Takanami Iwao, Abiko Tomohiro, Koizumi Satoko
Department of Surgery, Teikyo University School of Medicine, Tokyo, Japan.
Ann Thorac Cardiovasc Surg. 2009 Dec;15(6):373-7.
Transsternal thymectomy is well established in the treatment of myasthenia gravis (MG). The objectives of this study were to evaluate the influence and prognostic factors of thymectomy as treatment for MG.
Surgical results of 54 patients with MG who underwent transsternal thymectomy were retrospectively reviewed. We investigated clinical outcomes of extended transsternal thymectomy in MG, and we analyzed the data to clarify the effect of prognostic factors on clinical outcome.

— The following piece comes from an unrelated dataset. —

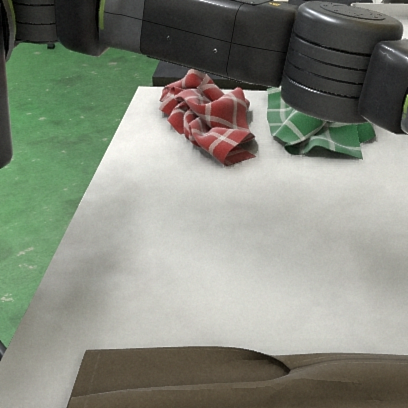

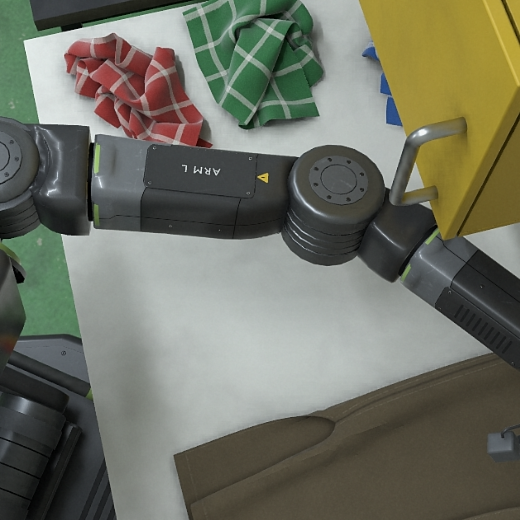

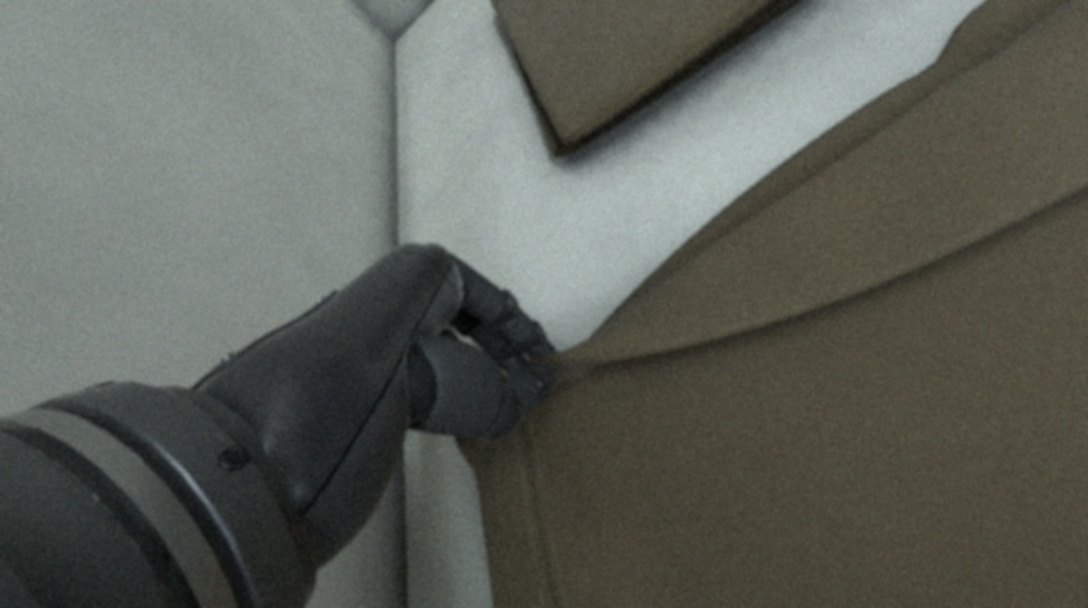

A total of 54 patients, including 28 males and 26 females, were analyzed. At their last visit, 5 patients (9%) were in complete remission; 36 (67%) reported clinical improvement; and 18 (33%) had no change. There were no operative or late deaths. Clinical improvement was not detected by a patient's age, sex, presence or absence of thymoma, or acetylcholine receptor (AchR) antibodies titer. Patients in which the duration of illness before operation was equal to or less than 24 months (p = 0.018), and patients in the advanced Myasthenia Gravis Foundation of America (MGFA) stage (p = 0.014), showed a greater degree of clinical improvement.
Transsternal thymectomy for MG is safe and effective. Those patients with severe symptoms and a shorter duration of illness showed more benefits from thymectomy.
经胸骨胸腺切除术在重症肌无力(MG)的治疗中已得到充分确立。本研究的目的是评估胸腺切除术作为MG治疗方法的影响及预后因素。
对54例行经胸骨胸腺切除术的MG患者的手术结果进行回顾性分析。我们研究了MG患者扩大经胸骨胸腺切除术的临床结果,并分析数据以阐明预后因素对临床结果的影响。
共分析了54例患者,其中男性28例,女性26例。在最后一次随访时,5例(9%)完全缓解;36例(67%)报告临床症状改善;18例(33%)无变化。无手术死亡或晚期死亡。患者的年龄、性别、是否存在胸腺瘤或乙酰胆碱受体(AchR)抗体滴度均未检测到临床改善。术前病程等于或小于24个月的患者(p = 0.018)以及美国重症肌无力基金会(MGFA)晚期的患者(p = 0.014)临床改善程度更大。
经胸骨胸腺切除术治疗MG安全有效。症状严重且病程较短的患者从胸腺切除术中获益更多。